Nueva regulación del GNL en Argentina
El Gobierno argentino ha decidido autorizar al sector privado para importar y comercializar Gas Natural Licuado (GNL), con el objetivo de garantizar el suministro durante los períodos de mayor demanda. Además, se ha prorrogado la emergencia del Sector Energético Nacional hasta finales de 2027.
Según la Secretaría de Energía, esta medida es necesaria debido a que actualmente no hay suficiente capacidad de transporte para que el gas disponible en la cuenca llegue en volúmenes adecuados a los principales centros de consumo, especialmente en el Área Metropolitana de Buenos Aires (AMBA) y el Litoral. De este modo, se considera esencial complementar el suministro con GNL durante los meses de invierno.
Privatización y rol del Estado
Este cambio forma parte de la estrategia del Gobierno de avanzar en la privatización de activos y funciones de ENARSA, con la finalidad de reducir la participación del Estado en el mercado energético. La meta es que el sector público se vea más centrado en su papel regulador, estableciendo reglas claras, asegurando la transparencia y garantizando el suministro de energía.

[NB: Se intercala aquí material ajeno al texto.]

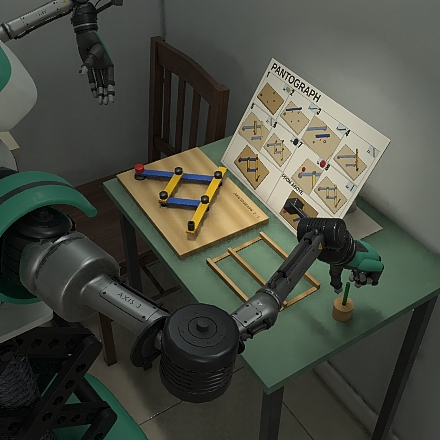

De acuerdo con la nueva normativa, ENARSA dejará de ser responsable de la importación y comercialización de GNL, tarea que pasará al sector privado. Hasta ahora, el Estado compraba GNL a precios internacionales, que oscilaban entre 15 a 17 dólares por MMBTU, para luego venderlo en el mercado interno a precios cercanos a 2,7 dólares por MMBTU, utilizando subsidios para cubrir la diferencia.
Cambio en la dinámica comercial
Con este nuevo esquema, se eliminará la intermediación estatal, trasladando las responsabilidades operativas y comerciales al sector privado. Se adjudicará el acceso a la capacidad de regasificación en la terminal de Escobar mediante licitación, donde el operador seleccionado se encargará de importar el GNL, realizar su regasificación e inyectarlo al sistema para abastecer tanto a las distribuidoras como a las usinas eléctricas.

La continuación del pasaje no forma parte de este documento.